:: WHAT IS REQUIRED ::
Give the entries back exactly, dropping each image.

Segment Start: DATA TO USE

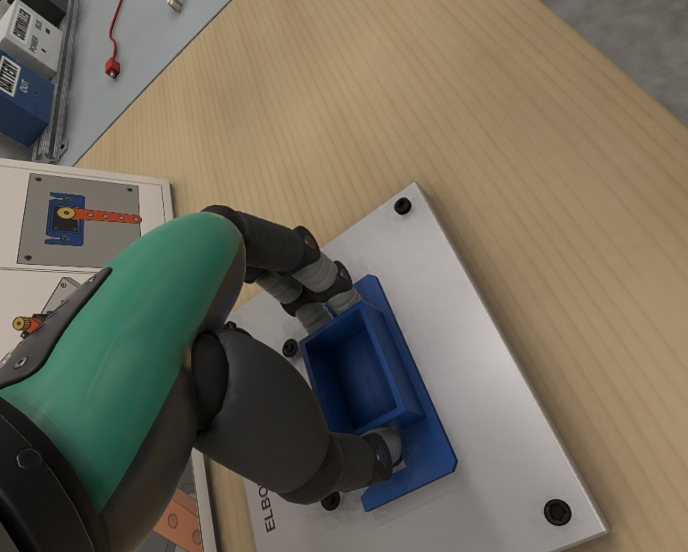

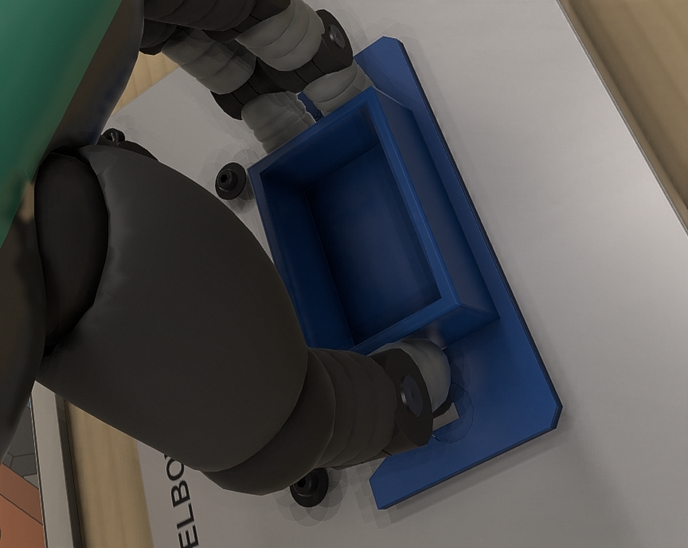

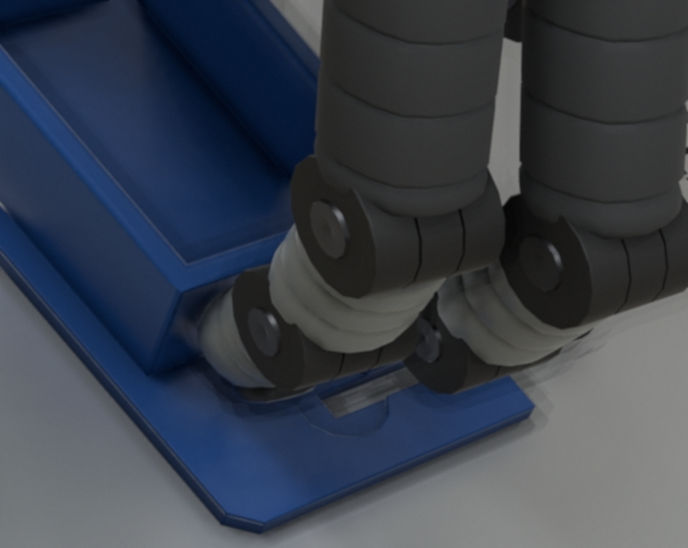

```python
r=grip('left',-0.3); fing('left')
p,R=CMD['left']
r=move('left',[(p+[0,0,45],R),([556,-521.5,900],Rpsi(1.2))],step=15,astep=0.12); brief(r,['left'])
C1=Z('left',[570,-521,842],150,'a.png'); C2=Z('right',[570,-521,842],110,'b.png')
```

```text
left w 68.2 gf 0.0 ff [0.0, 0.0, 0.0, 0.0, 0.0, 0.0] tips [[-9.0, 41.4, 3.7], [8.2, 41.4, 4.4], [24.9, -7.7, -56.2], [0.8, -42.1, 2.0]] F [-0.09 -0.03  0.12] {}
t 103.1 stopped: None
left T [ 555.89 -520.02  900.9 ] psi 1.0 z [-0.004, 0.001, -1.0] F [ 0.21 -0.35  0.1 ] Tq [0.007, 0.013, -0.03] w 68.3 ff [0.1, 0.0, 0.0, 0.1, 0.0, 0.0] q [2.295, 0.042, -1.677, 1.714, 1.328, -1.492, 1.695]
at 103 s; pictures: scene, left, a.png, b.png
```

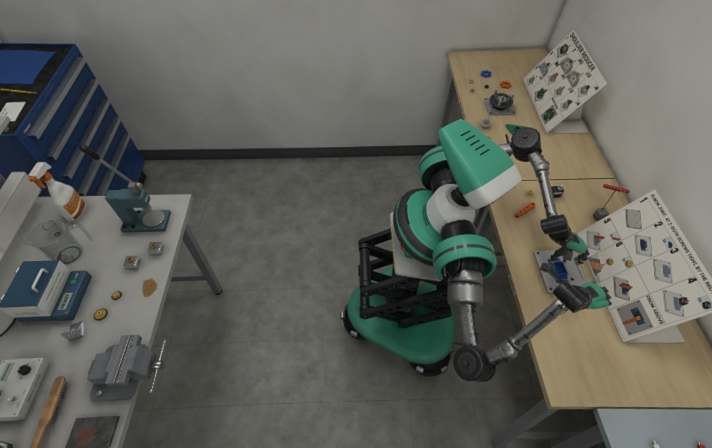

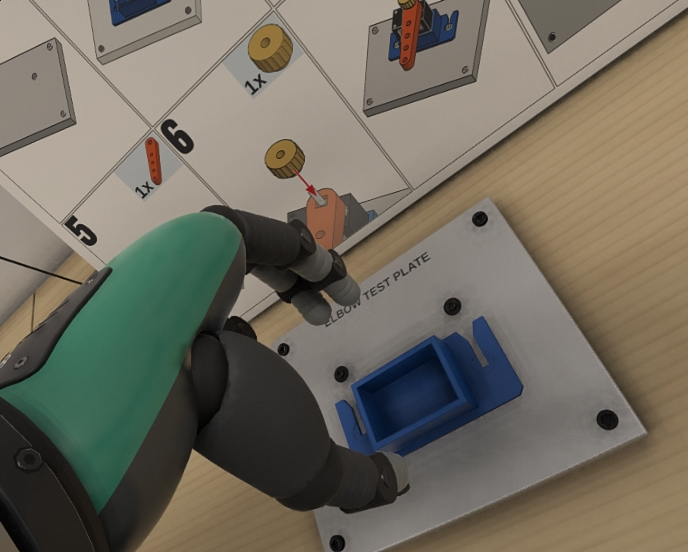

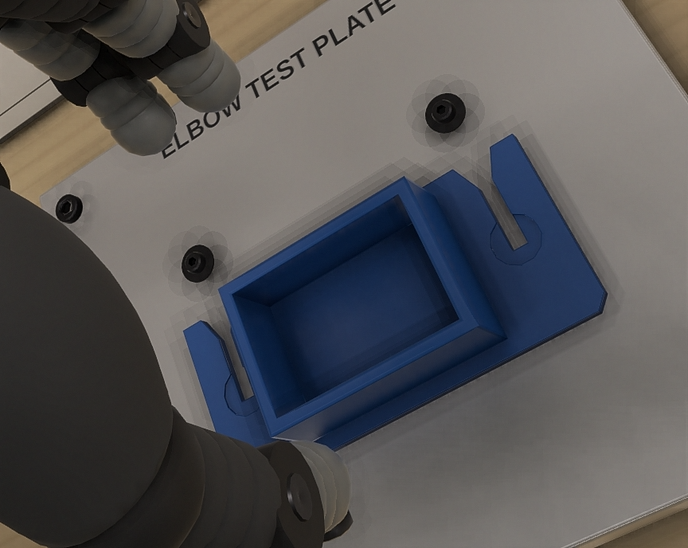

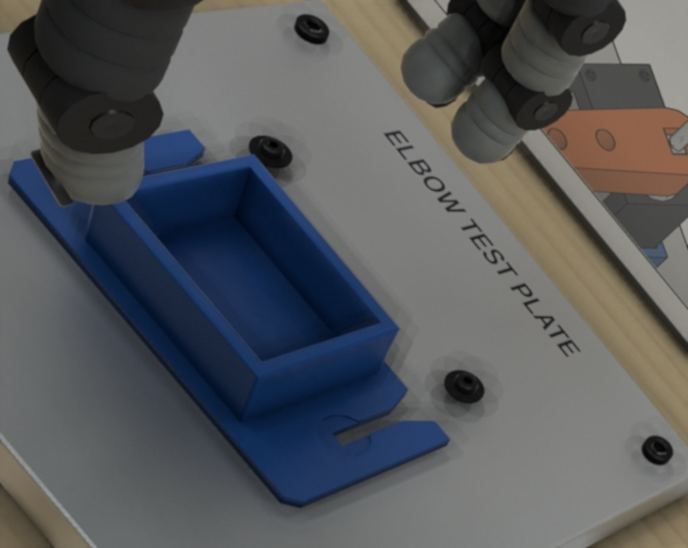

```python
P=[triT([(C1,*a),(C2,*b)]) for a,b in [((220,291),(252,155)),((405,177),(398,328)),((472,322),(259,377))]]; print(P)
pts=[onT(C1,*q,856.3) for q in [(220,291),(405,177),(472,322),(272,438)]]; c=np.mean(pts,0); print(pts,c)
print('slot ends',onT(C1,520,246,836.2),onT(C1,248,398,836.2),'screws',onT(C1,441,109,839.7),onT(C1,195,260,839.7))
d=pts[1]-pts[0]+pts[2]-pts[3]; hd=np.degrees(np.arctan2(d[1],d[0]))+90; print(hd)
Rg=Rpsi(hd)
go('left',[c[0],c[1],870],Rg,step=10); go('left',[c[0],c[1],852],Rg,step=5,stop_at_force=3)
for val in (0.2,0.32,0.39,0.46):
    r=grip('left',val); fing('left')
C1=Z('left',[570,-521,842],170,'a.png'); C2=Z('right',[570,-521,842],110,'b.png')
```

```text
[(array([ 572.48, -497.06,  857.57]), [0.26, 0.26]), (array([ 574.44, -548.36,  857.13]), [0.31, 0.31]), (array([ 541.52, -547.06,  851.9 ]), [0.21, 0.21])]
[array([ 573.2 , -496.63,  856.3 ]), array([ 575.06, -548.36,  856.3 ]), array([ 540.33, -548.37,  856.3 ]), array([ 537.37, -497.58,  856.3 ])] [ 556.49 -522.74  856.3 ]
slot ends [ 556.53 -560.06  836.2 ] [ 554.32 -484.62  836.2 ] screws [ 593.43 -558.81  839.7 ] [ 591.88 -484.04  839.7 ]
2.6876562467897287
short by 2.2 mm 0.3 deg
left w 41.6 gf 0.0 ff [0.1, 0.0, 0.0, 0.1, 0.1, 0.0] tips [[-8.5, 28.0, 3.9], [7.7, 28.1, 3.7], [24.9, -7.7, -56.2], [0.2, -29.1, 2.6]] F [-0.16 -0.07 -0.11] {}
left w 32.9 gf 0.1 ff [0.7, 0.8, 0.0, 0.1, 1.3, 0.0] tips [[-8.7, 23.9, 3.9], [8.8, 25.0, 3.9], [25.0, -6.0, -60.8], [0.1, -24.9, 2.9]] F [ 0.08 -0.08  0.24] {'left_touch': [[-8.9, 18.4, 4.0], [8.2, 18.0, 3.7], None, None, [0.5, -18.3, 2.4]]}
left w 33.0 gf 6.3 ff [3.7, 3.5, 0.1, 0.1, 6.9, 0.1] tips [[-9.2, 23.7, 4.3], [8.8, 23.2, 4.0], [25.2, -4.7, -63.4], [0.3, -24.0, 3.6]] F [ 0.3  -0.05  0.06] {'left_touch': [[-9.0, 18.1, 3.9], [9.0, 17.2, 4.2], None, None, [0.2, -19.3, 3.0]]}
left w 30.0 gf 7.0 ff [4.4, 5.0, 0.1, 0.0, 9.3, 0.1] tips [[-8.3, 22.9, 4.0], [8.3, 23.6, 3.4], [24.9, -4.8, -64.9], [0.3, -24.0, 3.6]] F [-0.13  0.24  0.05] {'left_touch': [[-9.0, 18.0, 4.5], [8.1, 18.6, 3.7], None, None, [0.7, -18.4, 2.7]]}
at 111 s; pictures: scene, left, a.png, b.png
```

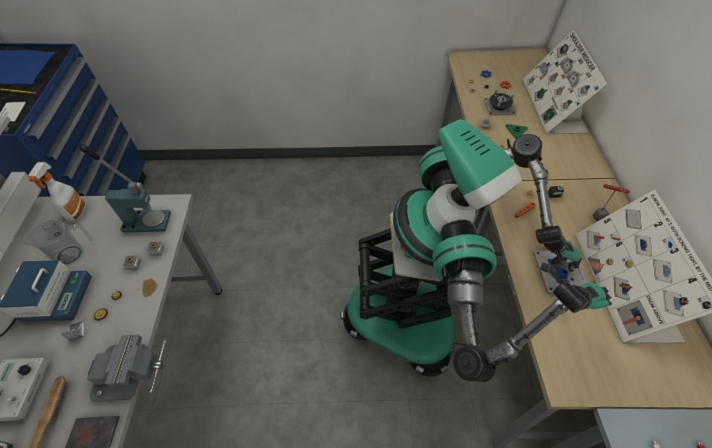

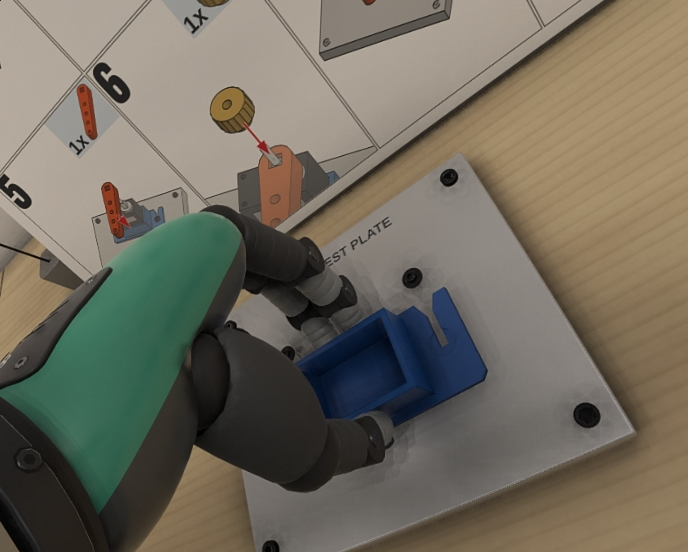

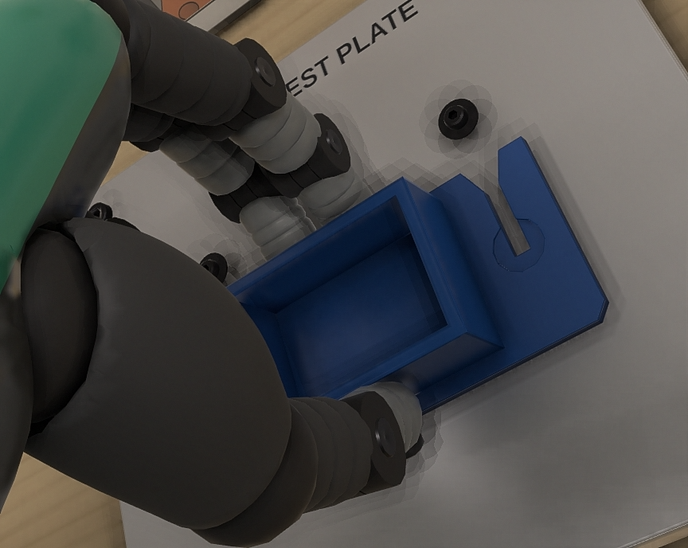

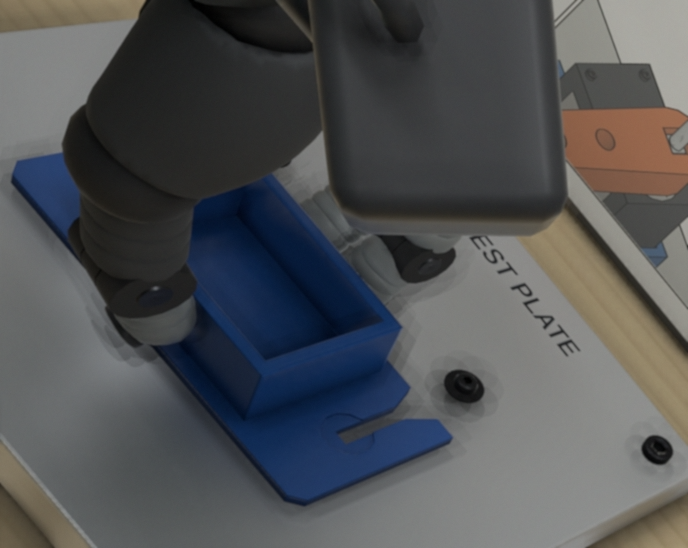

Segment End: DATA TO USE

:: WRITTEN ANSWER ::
```python
r=grip('left',-0.3); fing('left')
p,R=CMD['left']
r=move('left',[(p+[0,0,45],R),([556,-521.5,900],Rpsi(1.2))],step=15,astep=0.12); brief(r,['left'])
C1=Z('left',[570,-521,842],150,'a.png'); C2=Z('right',[570,-521,842],110,'b.png')
```

```text
left w 68.2 gf 0.0 ff [0.0, 0.0, 0.0, 0.0, 0.0, 0.0] tips [[-9.0, 41.4, 3.7], [8.2, 41.4, 4.4], [24.9, -7.7, -56.2], [0.8, -42.1, 2.0]] F [-0.09 -0.03  0.12] {}
t 103.1 stopped: None
left T [ 555.89 -520.02  900.9 ] psi 1.0 z [-0.004, 0.001, -1.0] F [ 0.21 -0.35  0.1 ] Tq [0.007, 0.013, -0.03] w 68.3 ff [0.1, 0.0, 0.0, 0.1, 0.0, 0.0] q [2.295, 0.042, -1.677, 1.714, 1.328, -1.492, 1.695]
at 103 s; pictures: scene, left, a.png, b.png
```





```python
P=[triT([(C1,*a),(C2,*b)]) for a,b in [((220,291),(252,155)),((405,177),(398,328)),((472,322),(259,377))]]; print(P)
pts=[onT(C1,*q,856.3) for q in [(220,291),(405,177),(472,322),(272,438)]]; c=np.mean(pts,0); print(pts,c)
print('slot ends',onT(C1,520,246,836.2),onT(C1,248,398,836.2),'screws',onT(C1,441,109,839.7),onT(C1,195,260,839.7))
d=pts[1]-pts[0]+pts[2]-pts[3]; hd=np.degrees(np.arctan2(d[1],d[0]))+90; print(hd)
Rg=Rpsi(hd)
go('left',[c[0],c[1],870],Rg,step=10); go('left',[c[0],c[1],852],Rg,step=5,stop_at_force=3)
for val in (0.2,0.32,0.39,0.46):
    r=grip('left',val); fing('left')
C1=Z('left',[570,-521,842],170,'a.png'); C2=Z('right',[570,-521,842],110,'b.png')
```

```text
[(array([ 572.48, -497.06,  857.57]), [0.26, 0.26]), (array([ 574.44, -548.36,  857.13]), [0.31, 0.31]), (array([ 541.52, -547.06,  851.9 ]), [0.21, 0.21])]
[array([ 573.2 , -496.63,  856.3 ]), array([ 575.06, -548.36,  856.3 ]), array([ 540.33, -548.37,  856.3 ]), array([ 537.37, -497.58,  856.3 ])] [ 556.49 -522.74  856.3 ]
slot ends [ 556.53 -560.06  836.2 ] [ 554.32 -484.62  836.2 ] screws [ 593.43 -558.81  839.7 ] [ 591.88 -484.04  839.7 ]
2.6876562467897287
short by 2.2 mm 0.3 deg
left w 41.6 gf 0.0 ff [0.1, 0.0, 0.0, 0.1, 0.1, 0.0] tips [[-8.5, 28.0, 3.9], [7.7, 28.1, 3.7], [24.9, -7.7, -56.2], [0.2, -29.1, 2.6]] F [-0.16 -0.07 -0.11] {}
left w 32.9 gf 0.1 ff [0.7, 0.8, 0.0, 0.1, 1.3, 0.0] tips [[-8.7, 23.9, 3.9], [8.8, 25.0, 3.9], [25.0, -6.0, -60.8], [0.1, -24.9, 2.9]] F [ 0.08 -0.08  0.24] {'left_touch': [[-8.9, 18.4, 4.0], [8.2, 18.0, 3.7], None, None, [0.5, -18.3, 2.4]]}
left w 33.0 gf 6.3 ff [3.7, 3.5, 0.1, 0.1, 6.9, 0.1] tips [[-9.2, 23.7, 4.3], [8.8, 23.2, 4.0], [25.2, -4.7, -63.4], [0.3, -24.0, 3.6]] F [ 0.3  -0.05  0.06] {'left_touch': [[-9.0, 18.1, 3.9], [9.0, 17.2, 4.2], None, None, [0.2, -19.3, 3.0]]}
left w 30.0 gf 7.0 ff [4.4, 5.0, 0.1, 0.0, 9.3, 0.1] tips [[-8.3, 22.9, 4.0], [8.3, 23.6, 3.4], [24.9, -4.8, -64.9], [0.3, -24.0, 3.6]] F [-0.13  0.24  0.05] {'left_touch': [[-9.0, 18.0, 4.5], [8.1, 18.6, 3.7], None, None, [0.7, -18.4, 2.7]]}
at 111 s; pictures: scene, left, a.png, b.png
```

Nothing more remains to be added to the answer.